Think Of What You've Done      a closed position break in B flat (or B or C)

My first experience of playing Think Of What You've Done was in the key of A, which lends itself to a break using open strings in the first position. For an example of this type of playing, have a look at the tab for Think Of What You've Done in A. The page also notes that the Stanley Brothers' original recording was in C sharp, while Ricky Skaggs has recorded it in C natural.

In our own band, Monroe's Revenge, we had no hope of extending our vocal range to these higher keys, but we felt A was a bit low. This led to a period of experimenting with keys like B flat and B natural. What I needed was a break which I could play in closed position, so that I could move it up the neck for the higher keys.

The tablature below is in B flat. It starts off just like the break in A but with the notes moved up one fret.

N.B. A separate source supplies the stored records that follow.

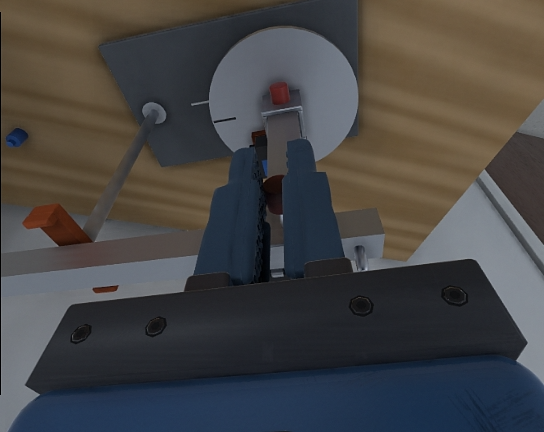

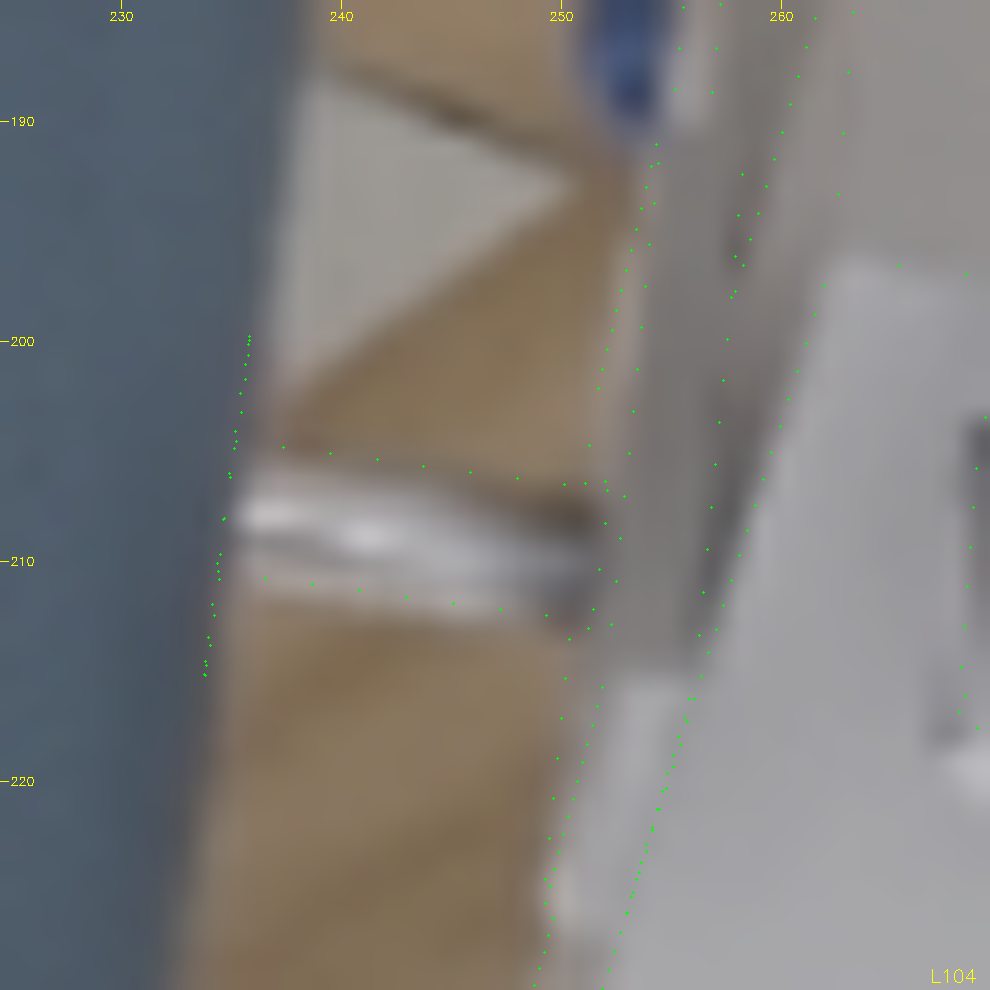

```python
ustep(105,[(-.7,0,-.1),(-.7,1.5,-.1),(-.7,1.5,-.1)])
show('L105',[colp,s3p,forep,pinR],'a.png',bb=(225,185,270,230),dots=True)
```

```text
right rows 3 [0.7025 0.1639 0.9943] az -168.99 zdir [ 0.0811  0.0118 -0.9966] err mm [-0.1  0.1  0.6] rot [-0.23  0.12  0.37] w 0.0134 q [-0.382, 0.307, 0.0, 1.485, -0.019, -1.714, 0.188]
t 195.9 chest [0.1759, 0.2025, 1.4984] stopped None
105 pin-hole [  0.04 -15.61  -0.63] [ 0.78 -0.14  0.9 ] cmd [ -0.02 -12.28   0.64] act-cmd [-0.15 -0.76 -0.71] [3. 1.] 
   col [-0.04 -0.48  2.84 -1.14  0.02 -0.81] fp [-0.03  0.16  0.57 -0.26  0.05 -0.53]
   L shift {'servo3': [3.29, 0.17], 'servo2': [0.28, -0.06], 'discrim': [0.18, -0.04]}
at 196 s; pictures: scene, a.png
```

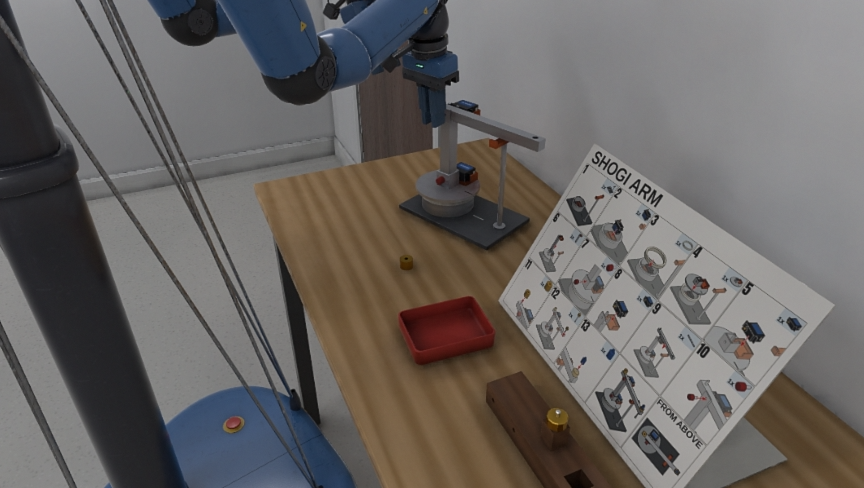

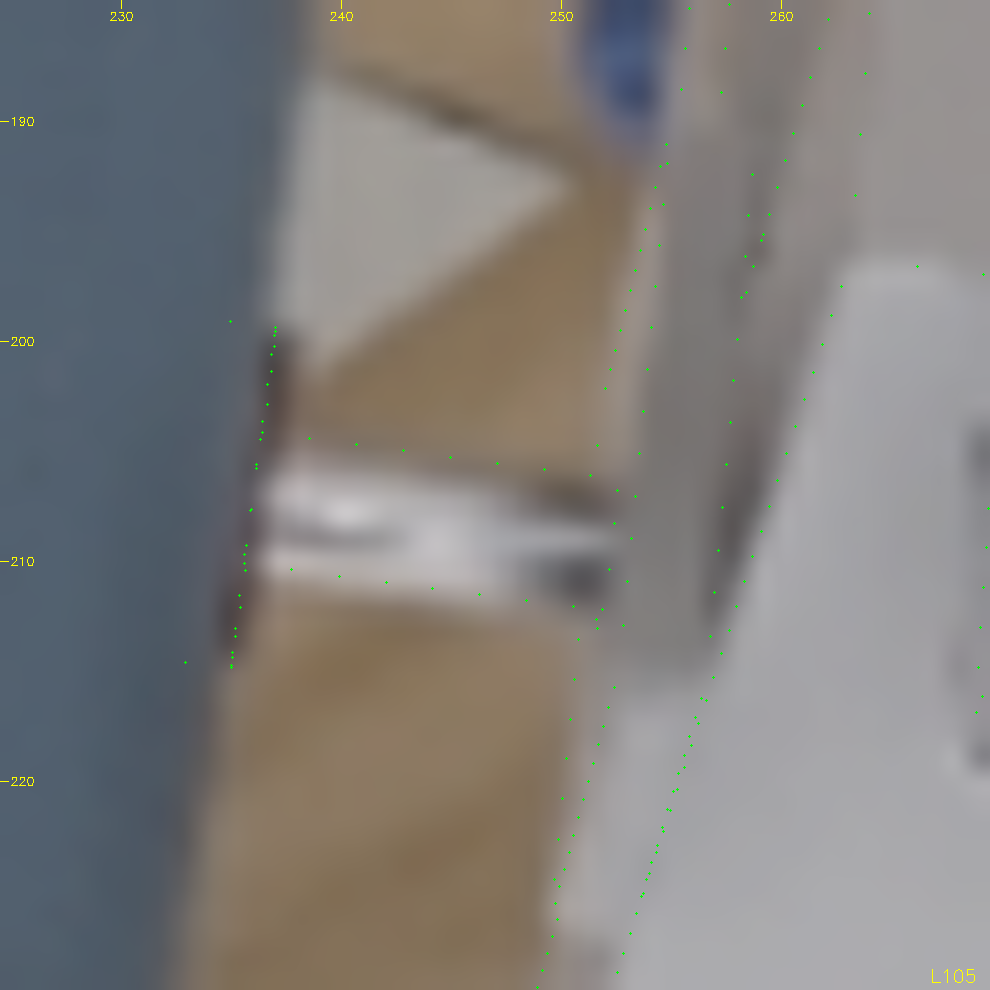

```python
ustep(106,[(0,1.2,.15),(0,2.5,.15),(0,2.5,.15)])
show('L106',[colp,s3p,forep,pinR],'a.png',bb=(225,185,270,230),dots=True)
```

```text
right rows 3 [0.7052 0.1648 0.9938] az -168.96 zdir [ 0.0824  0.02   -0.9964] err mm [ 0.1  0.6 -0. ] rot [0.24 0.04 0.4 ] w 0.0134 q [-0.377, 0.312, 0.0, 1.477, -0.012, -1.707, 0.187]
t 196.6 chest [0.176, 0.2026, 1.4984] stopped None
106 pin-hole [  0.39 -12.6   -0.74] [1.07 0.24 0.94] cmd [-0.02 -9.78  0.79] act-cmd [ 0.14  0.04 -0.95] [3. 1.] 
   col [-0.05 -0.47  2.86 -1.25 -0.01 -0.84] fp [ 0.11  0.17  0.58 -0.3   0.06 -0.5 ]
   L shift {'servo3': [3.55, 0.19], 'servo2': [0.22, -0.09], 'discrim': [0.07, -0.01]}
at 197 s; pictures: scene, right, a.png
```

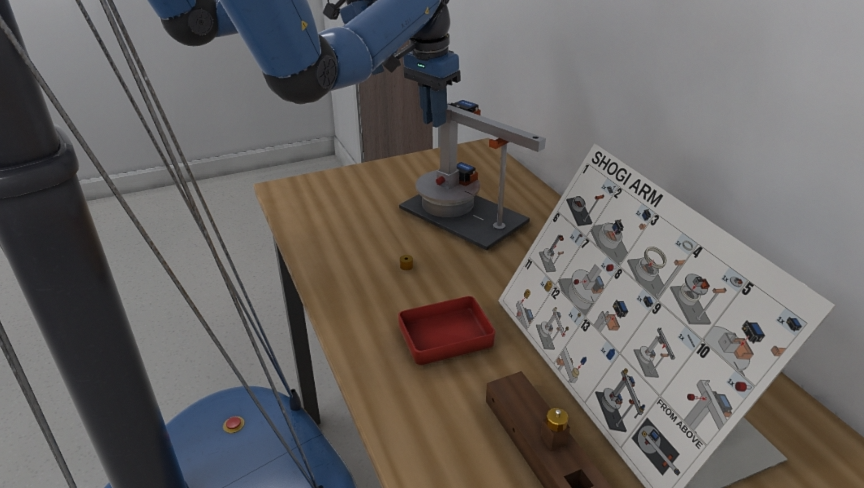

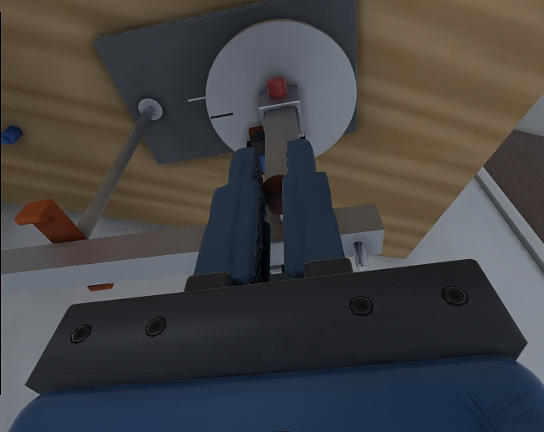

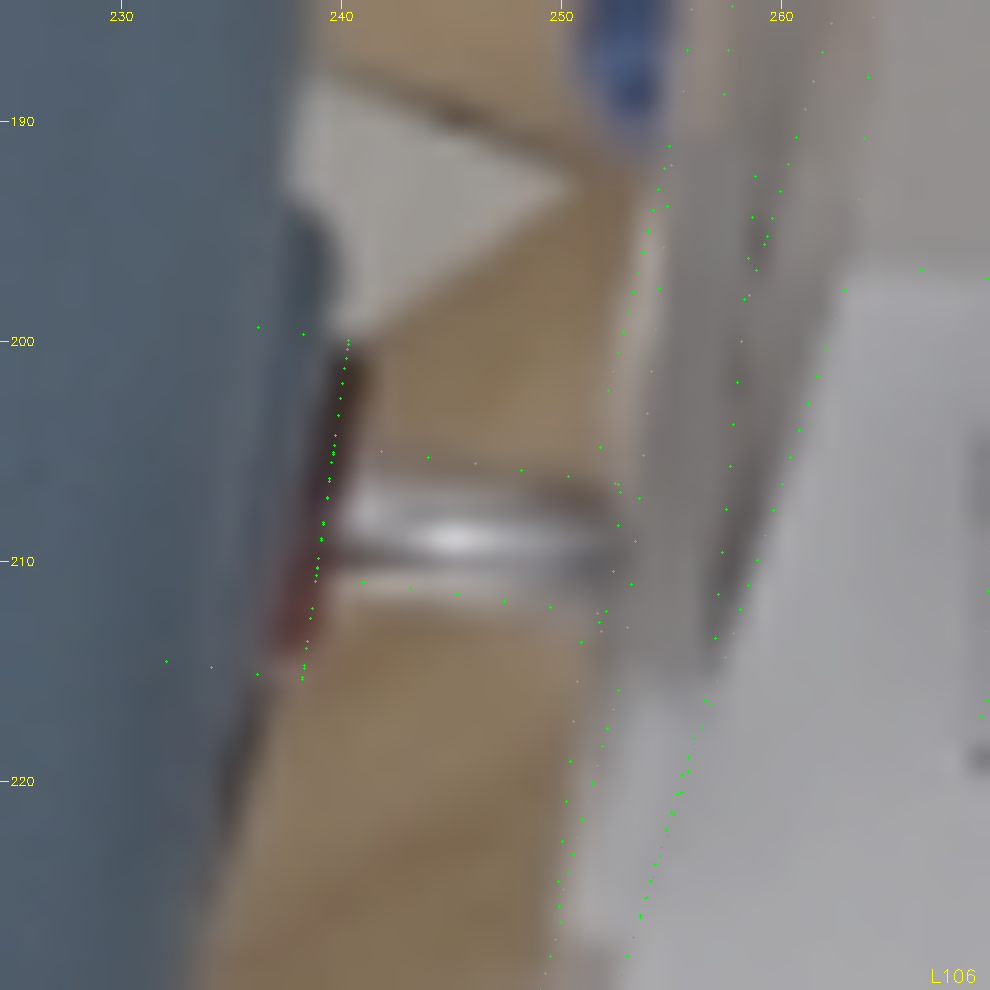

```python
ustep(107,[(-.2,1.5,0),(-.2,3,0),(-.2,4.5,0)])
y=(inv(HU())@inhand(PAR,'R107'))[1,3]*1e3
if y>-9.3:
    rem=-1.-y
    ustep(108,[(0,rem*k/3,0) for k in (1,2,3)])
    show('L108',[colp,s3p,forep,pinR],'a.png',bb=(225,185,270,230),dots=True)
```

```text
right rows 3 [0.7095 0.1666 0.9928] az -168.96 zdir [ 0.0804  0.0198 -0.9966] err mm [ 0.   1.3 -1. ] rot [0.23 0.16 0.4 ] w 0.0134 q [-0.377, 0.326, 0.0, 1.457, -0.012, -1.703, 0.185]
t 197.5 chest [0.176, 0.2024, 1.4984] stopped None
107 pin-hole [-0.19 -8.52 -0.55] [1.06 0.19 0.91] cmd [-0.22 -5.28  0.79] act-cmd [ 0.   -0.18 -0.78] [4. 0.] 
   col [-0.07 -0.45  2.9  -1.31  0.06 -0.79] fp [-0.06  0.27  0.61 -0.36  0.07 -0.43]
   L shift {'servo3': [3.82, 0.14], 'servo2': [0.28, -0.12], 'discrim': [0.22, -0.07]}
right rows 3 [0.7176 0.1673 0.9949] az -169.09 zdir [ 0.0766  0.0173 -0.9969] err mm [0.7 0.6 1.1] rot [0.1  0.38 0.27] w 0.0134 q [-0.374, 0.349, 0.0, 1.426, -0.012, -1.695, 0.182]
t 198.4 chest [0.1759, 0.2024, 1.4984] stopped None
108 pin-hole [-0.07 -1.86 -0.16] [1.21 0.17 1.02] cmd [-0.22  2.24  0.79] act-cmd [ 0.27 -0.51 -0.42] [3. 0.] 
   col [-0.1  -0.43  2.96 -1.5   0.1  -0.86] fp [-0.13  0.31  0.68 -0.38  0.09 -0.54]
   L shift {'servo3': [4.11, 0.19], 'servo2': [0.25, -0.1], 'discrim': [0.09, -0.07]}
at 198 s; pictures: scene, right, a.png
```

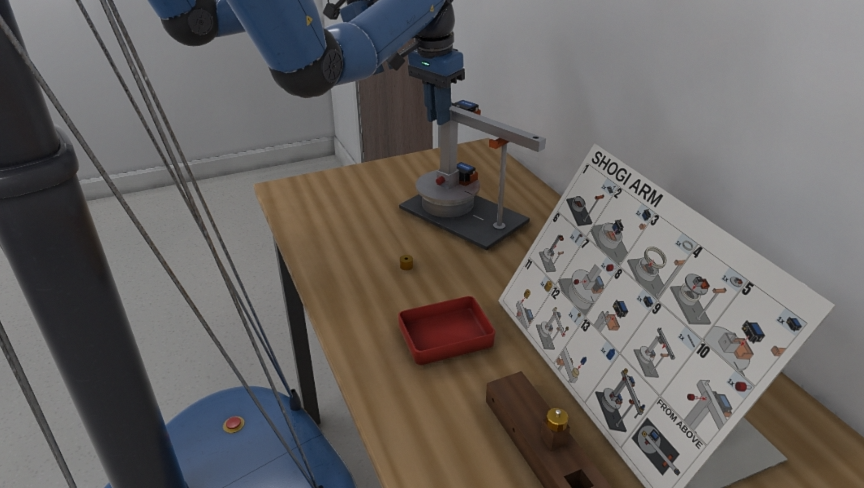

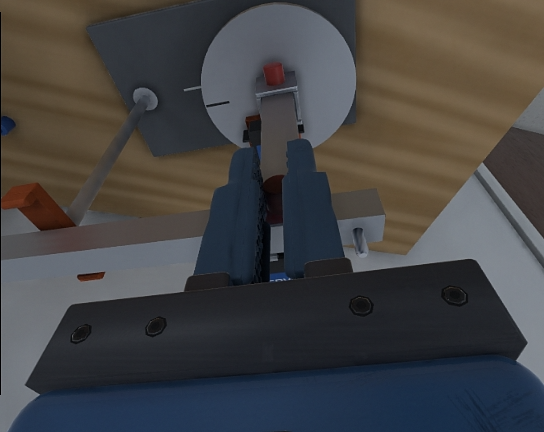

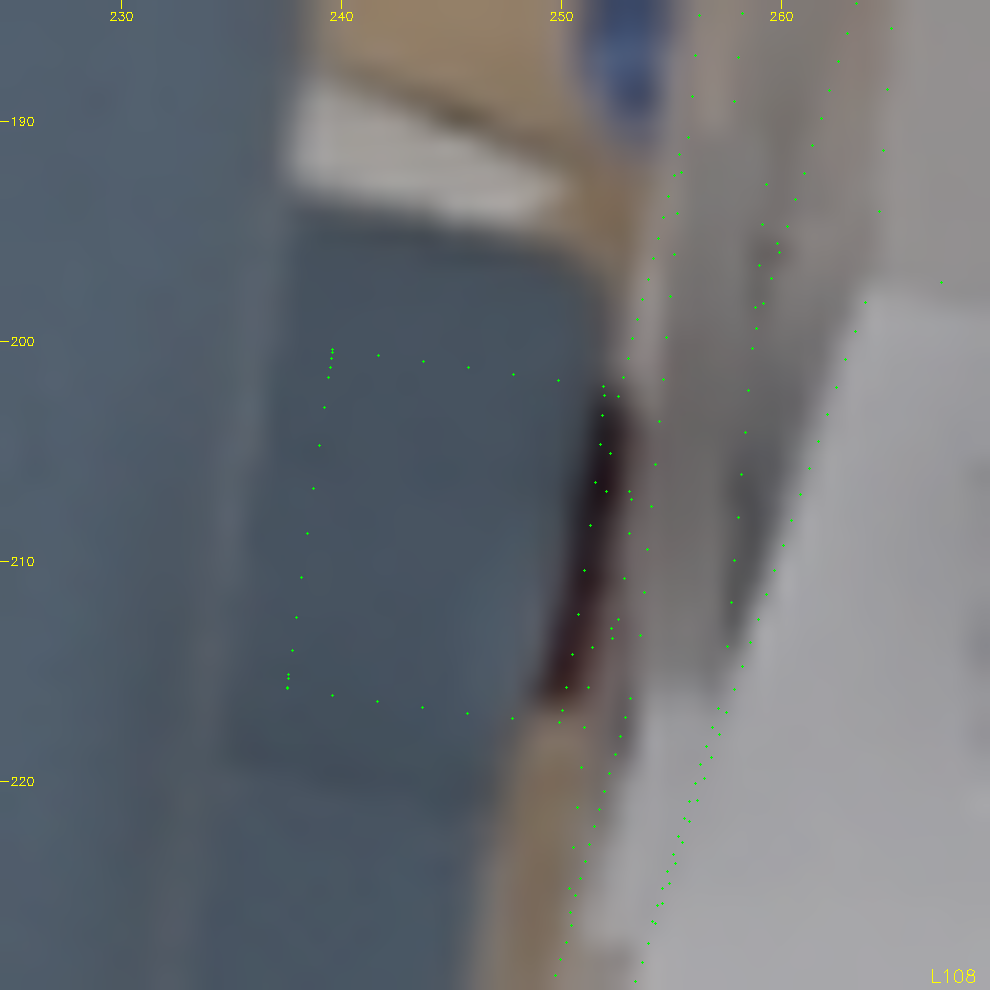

However, from bar 7 the break moves into some closed position licks, and progresses up the neck so that by the end you are in the B flat chop position. The position shifts rely on extended finger stretches - follow the given fingering carefully and you should have no problems. It's not exactly according to classical violin orthodoxy, but an awful lot of bluegrass playing breaks the classical rules. John Duffey was notorious for his unorthodox finger stretches!

To play in B natural or C, just shift the whole break up by one or two frets respectively. Keep the open strings at the beginning of bar 5 (counting from the double bar line) - they will sound OK as passing notes in whatever key. This occasional use of open strings is quite common in closed position playing, e.g. in the high part of Rawhide. It is a fingering convenience which also adds piquancy to your playing.